Tidak Ada Korban Jiwa, Namun Peringatan Penting

Beruntung, insiden kebakaran limbah parfum ini tidak menimbulkan korban jiwa maupun korban luka. Meskipun demikian, peristiwa ini menjadi pengingat yang sangat penting mengenai bahaya yang ditimbulkan oleh pembakaran sampah yang tidak terkendali, terutama di area yang menyimpan bahan-bahan mudah terbakar.

Jajat Wibisono menekankan pentingnya kewaspadaan bagi seluruh masyarakat Kabupaten Indramayu. Ia mengimbau agar masyarakat lebih berhati-hati saat melakukan pembakaran sampah, serta tidak membuang puntung rokok sembarangan. Tindakan kecil yang dianggap sepele oleh sebagian orang dapat berujung pada konsekuensi besar, seperti kebakaran yang dapat merugikan.

Imbauan untuk Melapor

Untuk meningkatkan efektivitas penanganan kebakaran, Damkar Kabupaten Indramayu juga mengimbau masyarakat untuk segera menghubungi petugas jika melihat atau mengalami kejadian kebakaran. Kontak yang dapat dihubungi adalah melalui nomor WhatsApp call center Damkar Indramayu di 082219810022 dan 082118899143.

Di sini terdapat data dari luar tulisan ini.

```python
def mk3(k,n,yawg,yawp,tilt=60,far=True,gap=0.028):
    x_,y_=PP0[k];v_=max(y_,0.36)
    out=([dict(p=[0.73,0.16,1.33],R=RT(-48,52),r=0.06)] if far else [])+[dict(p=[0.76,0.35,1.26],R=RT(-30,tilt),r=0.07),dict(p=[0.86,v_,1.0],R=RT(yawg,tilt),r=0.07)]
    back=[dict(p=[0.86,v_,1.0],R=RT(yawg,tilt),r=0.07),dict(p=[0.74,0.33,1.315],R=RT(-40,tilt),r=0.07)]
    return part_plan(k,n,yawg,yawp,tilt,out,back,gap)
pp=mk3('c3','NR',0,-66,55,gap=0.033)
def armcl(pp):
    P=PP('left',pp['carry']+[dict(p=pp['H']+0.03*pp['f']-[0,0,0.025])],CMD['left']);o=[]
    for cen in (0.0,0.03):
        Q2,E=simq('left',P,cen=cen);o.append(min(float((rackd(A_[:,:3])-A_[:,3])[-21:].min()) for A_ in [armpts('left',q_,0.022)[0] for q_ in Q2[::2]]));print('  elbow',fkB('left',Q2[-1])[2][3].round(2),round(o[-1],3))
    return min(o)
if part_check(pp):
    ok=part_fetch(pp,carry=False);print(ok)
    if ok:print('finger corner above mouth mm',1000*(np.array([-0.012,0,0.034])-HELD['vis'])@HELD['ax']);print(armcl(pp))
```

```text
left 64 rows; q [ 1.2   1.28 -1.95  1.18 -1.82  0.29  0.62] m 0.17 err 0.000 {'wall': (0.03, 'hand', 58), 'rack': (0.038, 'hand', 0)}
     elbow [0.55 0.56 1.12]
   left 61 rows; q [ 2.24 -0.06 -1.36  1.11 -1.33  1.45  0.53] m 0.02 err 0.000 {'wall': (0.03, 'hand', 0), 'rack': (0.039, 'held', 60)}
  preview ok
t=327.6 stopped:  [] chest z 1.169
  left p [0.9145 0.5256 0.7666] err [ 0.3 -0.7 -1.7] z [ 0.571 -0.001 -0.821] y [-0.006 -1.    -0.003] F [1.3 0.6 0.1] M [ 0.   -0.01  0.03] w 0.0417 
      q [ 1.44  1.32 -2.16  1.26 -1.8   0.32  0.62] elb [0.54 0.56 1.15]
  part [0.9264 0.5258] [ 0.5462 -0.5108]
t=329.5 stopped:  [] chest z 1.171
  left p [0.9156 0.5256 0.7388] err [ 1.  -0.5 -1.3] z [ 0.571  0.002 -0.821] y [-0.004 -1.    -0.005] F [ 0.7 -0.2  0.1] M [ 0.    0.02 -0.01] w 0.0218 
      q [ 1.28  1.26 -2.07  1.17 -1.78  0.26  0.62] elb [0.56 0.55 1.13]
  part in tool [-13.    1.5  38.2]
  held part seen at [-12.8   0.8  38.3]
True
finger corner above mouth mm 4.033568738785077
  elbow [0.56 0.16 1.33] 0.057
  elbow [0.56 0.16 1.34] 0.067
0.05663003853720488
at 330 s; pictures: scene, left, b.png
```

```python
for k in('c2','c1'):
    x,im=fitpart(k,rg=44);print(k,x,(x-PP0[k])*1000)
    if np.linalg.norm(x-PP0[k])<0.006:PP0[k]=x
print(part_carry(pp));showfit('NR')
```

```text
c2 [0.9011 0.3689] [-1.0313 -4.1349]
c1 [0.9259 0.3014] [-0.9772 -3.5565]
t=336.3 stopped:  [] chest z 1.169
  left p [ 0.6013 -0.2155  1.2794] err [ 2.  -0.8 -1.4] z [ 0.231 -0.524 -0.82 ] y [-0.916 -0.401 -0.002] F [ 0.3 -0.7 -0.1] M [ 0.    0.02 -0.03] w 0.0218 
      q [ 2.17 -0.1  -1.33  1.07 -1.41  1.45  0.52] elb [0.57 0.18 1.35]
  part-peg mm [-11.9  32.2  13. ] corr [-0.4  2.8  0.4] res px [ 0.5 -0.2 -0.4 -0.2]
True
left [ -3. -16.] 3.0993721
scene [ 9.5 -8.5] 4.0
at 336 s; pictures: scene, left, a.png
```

Dengan respons cepat dan pelaporan yang akurat, diharapkan penanganan kebakaran dapat dilakukan secara lebih efektif, meminimalkan kerugian, dan menjaga keselamatan masyarakat. Kejadian ini menjadi pelajaran berharga tentang pentingnya manajemen limbah dan pencegahan kebakaran yang berkelanjutan.